The Muslims never called for separatism. The Muslims have been on the side of the nation for over 1,000 years in Sri Lanka as documented in the book of Dr. Lorna Devaraja titled, ‘The Muslims of Sri Lanka – One Thousand Years of Ethnic Harmony’. Even when the Muslims were threatened with eviction or death from the North, they risked their lives and the lives of their loved ones to be on the side of the State, Rishad Bathiudeen, MP, said.

Speaking in English during the fifth day of the debate on the report of the Commission of Inquiry on the Easter Attacks in Parliament on April 7, he said: “Zahran Hashim and his group were not Muslims. They hijacked the name of Islam to commit these crimes. The report in Page 94 confirms that Zahran wanted to build tensions between the Sinhalese and Muslim Communities of Sri Lanka”.

The MP’s speech contained many points and references to matters in the report and events that transpired thereafter.

Some of the points raised by the MP were:

* The State is antagonizing the Muslim community in the manner that Zahran had wanted them to act. The State should not play to the tunes of Zahran. The State should not act in a way that would jeopardize national security. The State has already commenced the process of State sponsored oppression by prohibiting the import of Muslim books and are making plans to ban Niqabs/Burkas and Madrasas.

* The PCoI has exonerated Rishad Bathiudeen from all charges in connection with the Easter attacks. Only two charges remain to be investigated. First one is in relation to the phone call placed by Bathiudeen to then Army Commander General Mahesh Senanayake, concerning Ihsan Moinudeen. Secondly, the sale of scrap metal by the Industrial Development Board to Colossus (Pvt) Ltd. Rishad Bathiudeen visited the Bribery Commission on 8th of April, 2021 to request them to investigate the allegation in the report.


* The weight placed on the phone call made by Rishad Bathiudeen to General Mahesh Senanayake, was given far higher significance in the report in comparison to the actions of Dayasiri Jayasekara who released six persons from the Hettipola Police Station who were involved in torching and destroying Muslim owned shops and Muslim places of worship. The Commission Report had recommended investigation into the phone call but had not charged Dayasiri on any matter.
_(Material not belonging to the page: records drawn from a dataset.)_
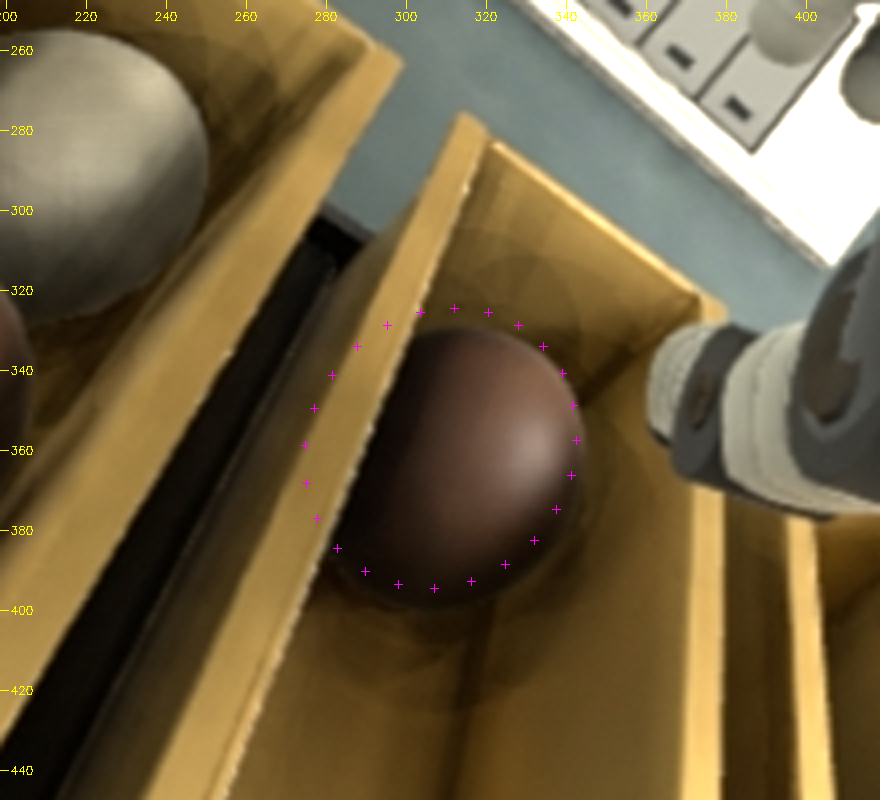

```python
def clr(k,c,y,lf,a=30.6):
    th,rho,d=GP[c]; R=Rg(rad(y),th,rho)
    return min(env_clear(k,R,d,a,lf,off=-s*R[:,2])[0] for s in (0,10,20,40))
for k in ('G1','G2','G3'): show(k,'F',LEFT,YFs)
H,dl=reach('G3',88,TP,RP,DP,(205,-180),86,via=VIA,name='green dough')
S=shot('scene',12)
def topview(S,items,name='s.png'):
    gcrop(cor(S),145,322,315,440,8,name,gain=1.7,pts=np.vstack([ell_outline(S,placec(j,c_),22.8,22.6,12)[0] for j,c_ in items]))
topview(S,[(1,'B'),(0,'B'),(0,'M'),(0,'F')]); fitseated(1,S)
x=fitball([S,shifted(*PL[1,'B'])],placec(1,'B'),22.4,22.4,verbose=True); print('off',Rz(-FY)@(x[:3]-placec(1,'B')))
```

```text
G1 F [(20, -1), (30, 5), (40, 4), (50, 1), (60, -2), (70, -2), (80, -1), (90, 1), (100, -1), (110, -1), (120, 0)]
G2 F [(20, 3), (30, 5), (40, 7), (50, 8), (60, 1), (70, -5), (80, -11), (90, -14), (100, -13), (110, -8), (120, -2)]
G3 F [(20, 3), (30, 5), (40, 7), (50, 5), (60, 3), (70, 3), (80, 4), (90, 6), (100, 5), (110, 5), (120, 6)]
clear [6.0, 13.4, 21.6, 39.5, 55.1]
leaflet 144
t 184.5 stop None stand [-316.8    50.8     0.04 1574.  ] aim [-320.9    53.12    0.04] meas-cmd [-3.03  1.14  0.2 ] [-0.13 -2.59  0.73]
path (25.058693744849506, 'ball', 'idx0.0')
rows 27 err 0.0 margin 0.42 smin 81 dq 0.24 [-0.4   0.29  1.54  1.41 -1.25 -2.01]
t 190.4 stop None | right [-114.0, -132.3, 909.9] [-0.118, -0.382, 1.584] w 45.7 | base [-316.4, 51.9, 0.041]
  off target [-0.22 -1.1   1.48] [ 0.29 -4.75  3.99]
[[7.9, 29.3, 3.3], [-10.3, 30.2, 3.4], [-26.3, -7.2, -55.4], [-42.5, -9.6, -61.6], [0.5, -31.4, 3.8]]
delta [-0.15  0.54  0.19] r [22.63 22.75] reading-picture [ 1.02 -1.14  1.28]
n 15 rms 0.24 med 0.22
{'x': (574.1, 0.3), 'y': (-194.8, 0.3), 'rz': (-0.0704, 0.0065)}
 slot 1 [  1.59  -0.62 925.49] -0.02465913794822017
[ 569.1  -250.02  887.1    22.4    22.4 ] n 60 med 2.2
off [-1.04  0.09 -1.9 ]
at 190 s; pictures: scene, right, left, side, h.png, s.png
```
* The Government cannot have a law banning the Niqab and Burka without also banning medical masks, helmets, sunglasses, etc.

* Restriction of Islamic books being brought into the country is a violation of the Constitution.
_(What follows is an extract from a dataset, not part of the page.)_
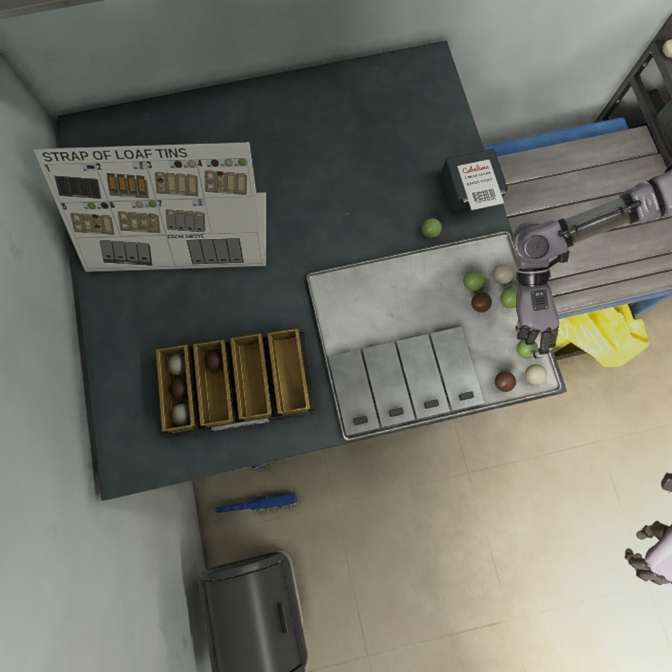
* Bathiudeen quoted Page 331 of the Report:‘Reciprocal radicalization is the cycle of radicalization which promotes each other’s radicalized ideologies’. If the Government can keep politicians like Wimal Weerawansa in check, the de-radicalization program will be half completed. He also said that inciting racism will only provoke and radicalize more Muslims.

 * Killing of Fouzul Ameer Mohamed Salley in Kottramulla before his children in the aftermath of the Easter Attacks, was Genocide under Article 2 of the Genocide Convention, and all persons who were inciting racism could be charged for incitement to genocide. Subsequent charges of oppression too can have a detrimental effect on Sri Lanka. Sri Lanka must be careful as Sri Lanka is now a party to the Rome Statute and can be held accountable by the International Criminal Court.


* It was Azath Salley who indicated during a press conference concerning the criminal activities of Zahran Hashim in 2017, but he is alleged to have connections to the Easter Attacks. This is not fair. The Government is politically victimizing Muslims who are speaking up against the oppressive tactics of the Government.

* The One Country One Law Policy does not mean that Muslim Personal Laws alone should be targeted. Most people believe that Customary Laws should be removed. However, that logic would require the Government to abolish Provincial legislation too, as Provincial legislation is also territorially implemented and not countrywide. Several laws will have to be struck down. However, the right way of interpreting the One Country One Law policy would be to maintain all laws that are consistent with the Constitution of Sri Lanka.